Ward calls Steelers' loss worst ever

Team Infidel

Forum Spin Doctor


ALAN ROBINSON

Associated Press

PITTSBURGH - The Pittsburgh Steelers may have played a worse game under coach Bill Cowher, may have been more overmatched at the line of scrimmage, may have given their quarterback less protection, may have mounted less offense.
Just don't ask them to name specifics, not after a 27-0 loss to the Baltimore Ravens on Sunday not only ended any faint hope they had of repeating their Super Bowl championship but exposed the very reasons why they won't.
"This was maybe our worst game - ever," wide receiver Hines Ward said.
These Steelers have never begun to play the way they did in winning their final eight games and the NFL championship last season. Even if they do play well in their final five all-but-meaningless games - and there is nothing about a team with a 4-7 record to suggest it will - it is much too late to save this season.
Repeat as Super Bowl champions? This team never gave itself a chance.
Maybe it was all the bad karma following Ben Roethlisberger's helmet-less and seemingly unnecessary motorcycle crash injuries in June.
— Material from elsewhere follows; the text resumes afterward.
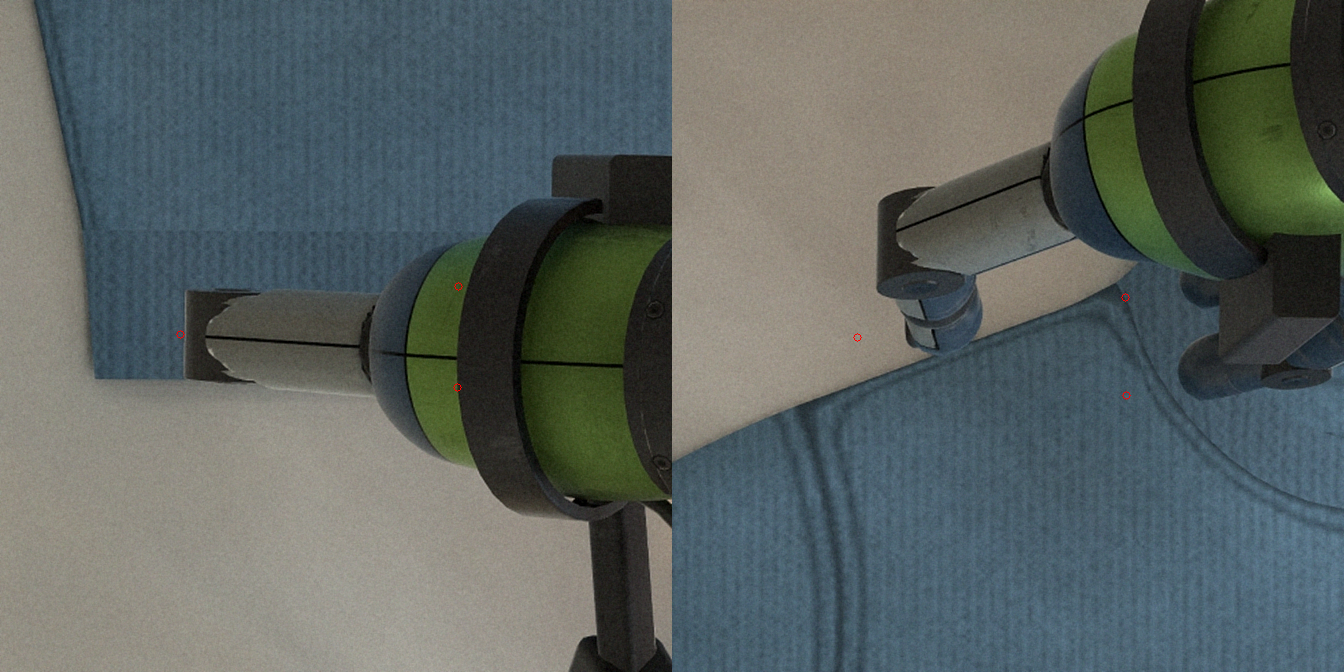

Or maybe it was the questions raised and the confusion caused by coach Bill Cowher's refusal to clarify his status past this season.
Or maybe, as running back Willie Parker presciently suggested a few weeks back, maybe this team simply wasn't as hungry to win as last year's team was.
Whatever the reasons, the Steelers will have plenty of time to assess how much could go so wrong so quickly only 10 months after this almost identical cast did almost everything right.
"We didn't show up," Ward said of the Steelers' worst shutout loss under Cowher since a 27-0 defeat to the Rams in 1993. "We fell behind and guys had their heads down. That's very uncharacteristic for us. When we fell behind, we started pressing and we couldn't get anything going."
It kind of describes their season, too.
Even a five-game winning streak to end the season would get them only to 9-7, a record that probably wouldn't be good enough to make the playoffs.
Now they're playing for next season, for draft position, to figure out what their biggest trouble areas are, and how to address them. Maybe they're also playing for their coach to decide if this was his final season with them.
"These next five games should mean a lot to the guys on this team," Ward said. "We're going to find out who will be here next year. We will find out who will keep practicing hard and keep working hard. We have to keep working and keep fighting."
The only immediate goal is to avoid the embarrassment of going from a Super Bowl champion one season to last in its division the next. The Steelers lead the Cleveland Browns (3-8) by one game for that distinction in the AFC North.
The Steelers must win three of five, a pace they haven't kept yet, merely to finish 7-9 and avoid matching their worst record under Cowher, the 6-10 marks of 2003 and 1999.
There were negatives aplenty in the Ravens loss, one that ranks with a 37-7 defeat to Dallas in the 1997 opener as the worst of the Cowher era. The difference is that 1997 team came back to reach the AFC championship game and fell four points short of making the Super Bowl.
Their 21 rushing yards were their fewest since 1982, and their nine sacks allowed matched the most they've permitted since the NFL officially recognized that statistic, also in 1982. They had three more turnovers, increasing their league-worst total to 30. For comparison's sake, that's 21 more than San Diego's league-low 9.
For the rest of the season, many Steelers may be playing merely to assure themselves a spot on the team in 2007.
"You are not going to get any quit out of any of us," Roethlisberger said. "Every single player is going to give it their all every time we step on the field."
Of course, if that had happened until now, they might not be in the mess they're in now.
"We're going to find out a lot about the character of this team," Ward said.